Several points are made in the film by these lessons for critiquing and making images.  We see that these “little prophets” (as Sauper calls them) learn eagerly and swiftly, but we can also note that the mentoring of their discoveries forms a pattern in the structure of Epicentro—a focal point, at that.  Those adults who have something to offer the children, and who actually contribute it, make an impression; they fit into the cultural landscape of a resilient people and have a place in that society.  They are not there to be serviced, but to be of service.



Work 

Moving images don’t reflect history today, they ARE history. What counts is not “what happened in history,” but how it is remembered on film. Cinema is much more than memory: it is prophecy... a sort of self-fulfilling prophecy. Moving images “program” our minds, and our future, so that should make us think twice about what we put on screens.

Hubert Sauper

 

Out of nowhere, a large, older blond man takes into his arms a beautiful woman, but in a very precise way—they do a tango together.  Later we see Leonelis doing dance exercises in a gym, first at the bar and then on the floor.  She is joined by dozens of other girls of mixed ages and shapes who follow their instructor in silence.  “Precise, strict, and absolutely correct, an outstanding artistic education for ballet,” comments the man who did the tango as he observes their training.  He’s from Europe, and as a guest, he demonstrates his own step for the children.  “Come back whenever you want,” says their teacher.  The kids are yours.”

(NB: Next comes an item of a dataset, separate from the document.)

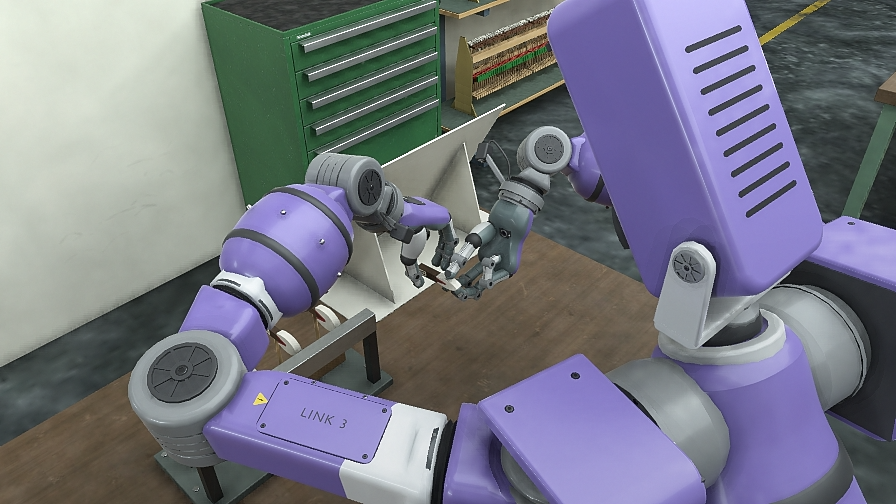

Another European who is a role model for the young girls is Oona Castilla Chaplin, the Spanish-British actress who is the daughter of Geraldine Chaplin, granddaughter of Charlie Chaplin, and the great-granddaughter of Eugene O’Neill.  Several times in the film she sings Cuban songs as she plays her ukulele; three of the girls have lunch on her porch and dance flamenco. Leonelis, in particular, aspires to act in telenovelas when she grows up.  We catch this little girl at home, where Oona is her mother, in a nasty fight with her about doing her homework.  They slap each other and exchange foul words.  It’s high drama.  Then we are relieved to see that it was a test—an acting test.  She asks Leonelis to make up a story—a conflict—but not a real one, because that could really hurt someone.  But if people can’t tell that it’s not real (as we couldn’t), “then that’s acting.”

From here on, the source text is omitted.